Он некоторое время молчал, словно обдумывая нечто очень важное.
– Ты, капитан, как я посмотрю, парень хороший, правильный, - проговорил он наконец, - Но тут дело-то вот в чем. Начальство мое, как бы это лучше сказать... Не одобрит оно нашего с тобой сотрудничества, понимаешь?
– Если честно, то пока не очень.
– Ладно, тогда по порядку. В начале лета в Москве разразился громкий скандал, в центре которого оказался некий полковник уголовного розыска Ракитин: фальсификация документов, взятки, ну и прочие нарушения. Не припоминаешь?
– Тимохин сощурился и пристально взглянул на сидящего напротив Емельяненко.
– Поначалу ходили слухи, что его не только выпрут из органов, но и дадут реальный срок. Однако дело это потихоньку спустили на тормозах и замяли. Поговаривают, что за этого самого Ракитина вступился некто с самого верха.
– Ну да, - согласно кивнул Володя, - Конечно, я слышал об этом, мало того, - Ракитин долгое время работал с нашим генералом Горелиным. К сожалению, мы тоже не совершенны, и среди нашего брата полно всякой сволочи, но какое отношение имеет все это к нашему с вами разговору?

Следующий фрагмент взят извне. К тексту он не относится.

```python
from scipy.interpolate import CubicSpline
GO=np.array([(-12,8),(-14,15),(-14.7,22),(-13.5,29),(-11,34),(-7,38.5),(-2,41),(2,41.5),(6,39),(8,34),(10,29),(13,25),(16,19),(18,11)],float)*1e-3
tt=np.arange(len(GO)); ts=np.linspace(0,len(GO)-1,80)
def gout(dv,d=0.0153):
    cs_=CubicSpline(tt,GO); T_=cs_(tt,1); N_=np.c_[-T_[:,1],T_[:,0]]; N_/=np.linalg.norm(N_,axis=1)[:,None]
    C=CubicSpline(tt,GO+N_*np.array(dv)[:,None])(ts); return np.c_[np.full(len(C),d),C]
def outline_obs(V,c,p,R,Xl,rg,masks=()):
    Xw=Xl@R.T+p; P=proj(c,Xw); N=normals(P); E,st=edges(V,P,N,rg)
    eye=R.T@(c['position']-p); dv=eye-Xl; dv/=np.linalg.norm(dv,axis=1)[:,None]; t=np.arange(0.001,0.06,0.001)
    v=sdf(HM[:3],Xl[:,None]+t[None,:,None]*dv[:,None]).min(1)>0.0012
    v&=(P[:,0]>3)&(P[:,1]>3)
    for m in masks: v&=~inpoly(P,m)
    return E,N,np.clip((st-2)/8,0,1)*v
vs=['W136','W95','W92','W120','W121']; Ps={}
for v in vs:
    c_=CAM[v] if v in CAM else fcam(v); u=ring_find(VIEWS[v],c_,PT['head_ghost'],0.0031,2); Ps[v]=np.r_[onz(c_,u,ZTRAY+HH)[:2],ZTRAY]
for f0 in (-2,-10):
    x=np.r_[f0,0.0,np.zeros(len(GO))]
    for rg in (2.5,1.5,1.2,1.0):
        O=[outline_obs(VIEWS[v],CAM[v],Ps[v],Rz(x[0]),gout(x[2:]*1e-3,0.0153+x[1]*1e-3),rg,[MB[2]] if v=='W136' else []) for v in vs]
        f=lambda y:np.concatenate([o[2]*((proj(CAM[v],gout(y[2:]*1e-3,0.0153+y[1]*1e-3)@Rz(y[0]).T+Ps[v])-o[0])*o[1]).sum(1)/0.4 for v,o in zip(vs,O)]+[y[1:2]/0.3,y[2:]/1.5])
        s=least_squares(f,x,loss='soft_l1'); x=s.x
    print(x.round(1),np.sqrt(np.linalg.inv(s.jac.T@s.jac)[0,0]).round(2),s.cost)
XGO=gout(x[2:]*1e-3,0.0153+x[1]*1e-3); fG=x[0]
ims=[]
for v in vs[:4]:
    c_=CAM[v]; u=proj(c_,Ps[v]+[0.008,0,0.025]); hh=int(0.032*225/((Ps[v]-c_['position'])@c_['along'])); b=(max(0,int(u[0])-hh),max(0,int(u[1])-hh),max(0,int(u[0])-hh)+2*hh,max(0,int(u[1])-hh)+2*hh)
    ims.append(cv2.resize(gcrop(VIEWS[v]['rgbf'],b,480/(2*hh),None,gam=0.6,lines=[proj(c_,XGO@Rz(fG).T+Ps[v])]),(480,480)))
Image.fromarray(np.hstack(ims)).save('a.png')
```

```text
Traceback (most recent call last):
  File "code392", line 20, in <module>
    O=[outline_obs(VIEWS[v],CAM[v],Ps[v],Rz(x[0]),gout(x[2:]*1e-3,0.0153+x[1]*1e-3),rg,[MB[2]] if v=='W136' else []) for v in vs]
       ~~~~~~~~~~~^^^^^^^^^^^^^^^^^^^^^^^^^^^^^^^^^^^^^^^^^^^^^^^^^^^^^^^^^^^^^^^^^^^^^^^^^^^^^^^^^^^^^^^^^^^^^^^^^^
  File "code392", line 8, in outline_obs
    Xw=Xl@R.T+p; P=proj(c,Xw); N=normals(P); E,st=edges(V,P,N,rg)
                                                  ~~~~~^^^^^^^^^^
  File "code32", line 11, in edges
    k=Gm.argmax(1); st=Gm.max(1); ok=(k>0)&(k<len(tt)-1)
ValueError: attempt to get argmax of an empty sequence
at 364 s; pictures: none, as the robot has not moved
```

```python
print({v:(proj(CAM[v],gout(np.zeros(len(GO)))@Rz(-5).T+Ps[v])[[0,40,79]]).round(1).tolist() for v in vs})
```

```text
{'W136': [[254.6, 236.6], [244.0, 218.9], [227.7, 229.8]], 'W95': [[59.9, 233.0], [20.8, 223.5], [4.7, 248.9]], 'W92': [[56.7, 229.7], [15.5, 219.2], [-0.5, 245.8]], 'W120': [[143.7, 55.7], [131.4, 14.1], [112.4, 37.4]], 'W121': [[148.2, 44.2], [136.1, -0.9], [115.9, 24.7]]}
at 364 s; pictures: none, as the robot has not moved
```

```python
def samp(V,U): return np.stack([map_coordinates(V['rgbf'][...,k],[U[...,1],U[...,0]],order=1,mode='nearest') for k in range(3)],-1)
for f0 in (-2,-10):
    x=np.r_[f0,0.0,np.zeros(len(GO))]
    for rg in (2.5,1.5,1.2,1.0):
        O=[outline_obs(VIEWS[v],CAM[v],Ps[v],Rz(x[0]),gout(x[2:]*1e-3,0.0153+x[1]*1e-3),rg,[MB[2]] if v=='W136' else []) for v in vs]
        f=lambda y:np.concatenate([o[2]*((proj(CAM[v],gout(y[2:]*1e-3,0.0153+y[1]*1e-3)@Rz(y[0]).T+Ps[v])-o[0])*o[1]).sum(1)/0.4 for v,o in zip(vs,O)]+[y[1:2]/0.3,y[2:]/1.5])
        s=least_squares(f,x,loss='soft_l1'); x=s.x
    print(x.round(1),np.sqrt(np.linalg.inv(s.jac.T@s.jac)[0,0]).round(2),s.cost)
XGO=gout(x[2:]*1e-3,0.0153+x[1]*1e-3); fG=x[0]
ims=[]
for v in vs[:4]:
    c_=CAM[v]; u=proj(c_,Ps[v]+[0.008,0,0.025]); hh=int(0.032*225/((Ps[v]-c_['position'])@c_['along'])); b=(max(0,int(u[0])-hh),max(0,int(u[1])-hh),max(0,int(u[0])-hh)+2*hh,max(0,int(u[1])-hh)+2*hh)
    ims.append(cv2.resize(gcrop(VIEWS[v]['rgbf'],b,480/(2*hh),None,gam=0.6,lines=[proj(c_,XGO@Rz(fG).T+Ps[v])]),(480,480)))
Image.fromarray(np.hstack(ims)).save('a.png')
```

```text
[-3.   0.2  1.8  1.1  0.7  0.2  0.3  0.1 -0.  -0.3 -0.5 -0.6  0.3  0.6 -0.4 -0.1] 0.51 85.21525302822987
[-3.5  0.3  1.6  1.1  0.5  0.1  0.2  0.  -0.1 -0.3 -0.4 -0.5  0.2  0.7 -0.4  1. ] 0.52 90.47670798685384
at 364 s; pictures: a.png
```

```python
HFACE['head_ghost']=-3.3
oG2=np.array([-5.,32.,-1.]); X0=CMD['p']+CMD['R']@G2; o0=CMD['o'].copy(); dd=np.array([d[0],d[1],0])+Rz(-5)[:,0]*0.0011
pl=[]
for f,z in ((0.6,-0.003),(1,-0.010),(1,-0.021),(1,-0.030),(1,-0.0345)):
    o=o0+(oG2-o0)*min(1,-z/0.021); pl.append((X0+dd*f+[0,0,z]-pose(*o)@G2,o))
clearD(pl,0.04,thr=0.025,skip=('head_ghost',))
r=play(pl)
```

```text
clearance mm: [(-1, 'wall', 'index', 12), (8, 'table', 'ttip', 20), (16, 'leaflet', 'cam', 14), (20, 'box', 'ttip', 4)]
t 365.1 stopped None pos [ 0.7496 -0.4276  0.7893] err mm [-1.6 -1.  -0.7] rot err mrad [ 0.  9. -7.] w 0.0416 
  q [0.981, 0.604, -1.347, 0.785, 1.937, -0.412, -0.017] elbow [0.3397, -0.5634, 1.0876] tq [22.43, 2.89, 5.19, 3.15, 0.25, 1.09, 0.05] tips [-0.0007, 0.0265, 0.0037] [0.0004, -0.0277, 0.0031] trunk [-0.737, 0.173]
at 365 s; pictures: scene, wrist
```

– Самое непосредственное, капитан, - вздохнул Тимохин, словно сетуя на его, Володину, непонятливость, - Моего недавно назначенного начальника зовут Ракитин Артем Борисович.
– Вот это да!
– присвистнул Володя.
– Вот-вот, - удовлетворенно покачал головой Тимохин, - Нашего полковника, - Доренко Петра Денисыча, - мягонько так, попросили уйти на пенсию, а мужик он был мировой, мы с ним в органах бок о бок без малого двадцать лет вместе оттрубили. Что же касается Ракитина, то человек он вредный, болезненно самолюбивый и, что самое главное, злопамятный, и можешь мне поверить, - крови он вам попортит столько, что придется переливание делать. Так что если хочешь официального расследования, то тебе придется кучу разных бумажек собрать и заверить. Ты больше времени проведешь за столом в кабинете, чем на земле. Поверь мне, я знаю, о чем говорю, - сам полжизни опером пробегал. Честно говоря, я и сам с новым руководством с трудом нахожу общий язык. Мне уже давно намекают, что в отставку бы пора, да как уйдешь-то? Жена болеет, не работает, да и у детей не все гладко. Опять же внуков поднимать надо, - он махнул рукой.
– И что вы предлагаете?
– Не знаю. Думай, капитан. Может что-нибудь и придумаешь.
– Но вскрытие-то вы произвести сможете, я надеюсь? Или прикажете мне тело прямо сейчас в Москву забирать?
– С экспертом я договорюсь, - кивнул Тимохин, - не один пуд соли вместе съели, но дальше - сам. Мое дело предупредить, а решать тебе. Сам понимаешь, капитан, я ведь тут даже не стрелочник, так, с фонариком вдоль путей хожу, меня в любой момент убрать могут, а мне, как ни крути, еще год до пенсии досидеть надо. Так что имей в виду, - я с Ракитиным в открытую бодаться не собираюсь. У меня тоже семья имеется, а таким людям дорогу переходить - себе дороже.